Boys Like Her: Transfictions

Description

221 pages
Contains Photos
$19.95
ISBN 0-88974-086-0
DDC C813'.01083520664

Year

1998

Contributor

Reviewed by Ian C. Nelson

Ian C. Nelson is assistant director of libraries at the University of
Saskatchewan, and président de la Troupe du Jour, Regina Summer Stage.

Review

Boys Like Her is guaranteed to keep the reader constantly off balance.
The material was originally written for performance and has been
transformed into narrative fiction. Although each piece in the anthology
is clearly ascribed to one or more individuals of the performance
collective Taste This, one is forced constantly to wonder who is
actually speaking (and from what gender perspective) and to ask if the
piece itself is background, personal anecdote, or confabulation for the
stage.

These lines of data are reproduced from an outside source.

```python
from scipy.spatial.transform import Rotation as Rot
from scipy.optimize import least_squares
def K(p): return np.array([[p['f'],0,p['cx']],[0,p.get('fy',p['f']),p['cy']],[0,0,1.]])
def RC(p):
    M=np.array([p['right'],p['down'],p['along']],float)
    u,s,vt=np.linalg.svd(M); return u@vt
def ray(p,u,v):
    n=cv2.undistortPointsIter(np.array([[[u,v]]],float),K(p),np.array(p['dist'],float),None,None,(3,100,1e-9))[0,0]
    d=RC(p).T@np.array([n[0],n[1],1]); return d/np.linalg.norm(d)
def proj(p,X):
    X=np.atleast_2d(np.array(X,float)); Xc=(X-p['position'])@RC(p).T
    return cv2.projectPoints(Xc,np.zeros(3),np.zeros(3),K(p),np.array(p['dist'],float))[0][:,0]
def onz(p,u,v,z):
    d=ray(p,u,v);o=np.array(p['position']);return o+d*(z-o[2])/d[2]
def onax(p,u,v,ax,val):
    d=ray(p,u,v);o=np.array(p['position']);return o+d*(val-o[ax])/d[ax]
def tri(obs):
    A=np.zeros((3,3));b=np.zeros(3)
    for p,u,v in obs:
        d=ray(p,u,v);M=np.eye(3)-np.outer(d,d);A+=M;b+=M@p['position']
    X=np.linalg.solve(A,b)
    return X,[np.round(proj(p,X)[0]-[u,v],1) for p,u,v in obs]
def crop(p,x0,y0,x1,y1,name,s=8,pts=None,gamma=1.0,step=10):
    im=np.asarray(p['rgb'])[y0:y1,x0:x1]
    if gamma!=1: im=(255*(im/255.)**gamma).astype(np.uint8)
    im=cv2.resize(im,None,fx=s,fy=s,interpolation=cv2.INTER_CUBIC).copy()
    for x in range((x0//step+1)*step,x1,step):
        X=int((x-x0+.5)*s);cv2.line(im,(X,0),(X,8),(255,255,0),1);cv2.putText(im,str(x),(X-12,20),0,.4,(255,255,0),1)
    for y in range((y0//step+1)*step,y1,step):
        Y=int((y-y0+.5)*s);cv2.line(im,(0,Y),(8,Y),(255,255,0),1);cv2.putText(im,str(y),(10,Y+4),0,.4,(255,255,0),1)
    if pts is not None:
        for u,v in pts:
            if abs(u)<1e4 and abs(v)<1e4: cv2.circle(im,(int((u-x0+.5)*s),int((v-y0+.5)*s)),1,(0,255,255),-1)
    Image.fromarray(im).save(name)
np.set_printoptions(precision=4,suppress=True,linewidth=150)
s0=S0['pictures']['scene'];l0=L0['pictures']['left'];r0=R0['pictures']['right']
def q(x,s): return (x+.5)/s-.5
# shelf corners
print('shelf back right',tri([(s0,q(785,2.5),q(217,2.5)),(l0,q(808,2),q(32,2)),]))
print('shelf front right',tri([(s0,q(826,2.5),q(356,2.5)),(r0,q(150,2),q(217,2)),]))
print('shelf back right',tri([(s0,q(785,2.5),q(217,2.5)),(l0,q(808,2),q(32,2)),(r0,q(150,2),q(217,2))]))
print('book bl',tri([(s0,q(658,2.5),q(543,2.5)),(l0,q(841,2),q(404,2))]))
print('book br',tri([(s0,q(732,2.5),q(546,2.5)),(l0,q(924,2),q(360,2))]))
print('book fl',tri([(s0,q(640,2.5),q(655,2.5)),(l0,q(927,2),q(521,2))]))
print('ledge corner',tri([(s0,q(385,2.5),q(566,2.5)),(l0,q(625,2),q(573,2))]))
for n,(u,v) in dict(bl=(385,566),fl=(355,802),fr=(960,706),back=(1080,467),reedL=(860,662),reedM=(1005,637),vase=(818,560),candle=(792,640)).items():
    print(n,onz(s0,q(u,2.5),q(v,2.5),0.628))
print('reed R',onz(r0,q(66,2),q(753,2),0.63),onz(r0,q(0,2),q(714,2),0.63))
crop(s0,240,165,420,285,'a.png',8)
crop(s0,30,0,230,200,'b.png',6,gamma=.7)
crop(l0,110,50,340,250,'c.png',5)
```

In the introduction, the four contributors say: “These stories
are true, except the ones we made up... they are written by four women,
except when we’re not.”

The subtitle “Transfictions” is apt, for “genre, gender and
generations are malleable.” A transgendered person of about 50 has
written the foreword to this book, ecstatic that here at last are
stories “about what you were once forbidden to speak.” In the end,
perhaps attitude is what it is all about: “Whether I am read as a
gigolo, a pre-pubescent lad, a man-hating dyke or a lesbian, something
is better than nothing.” Only a few texts and images in this
well-designed book are so extreme that the general reader might wish
“he’d stayed at the shallow end of the gender pool.”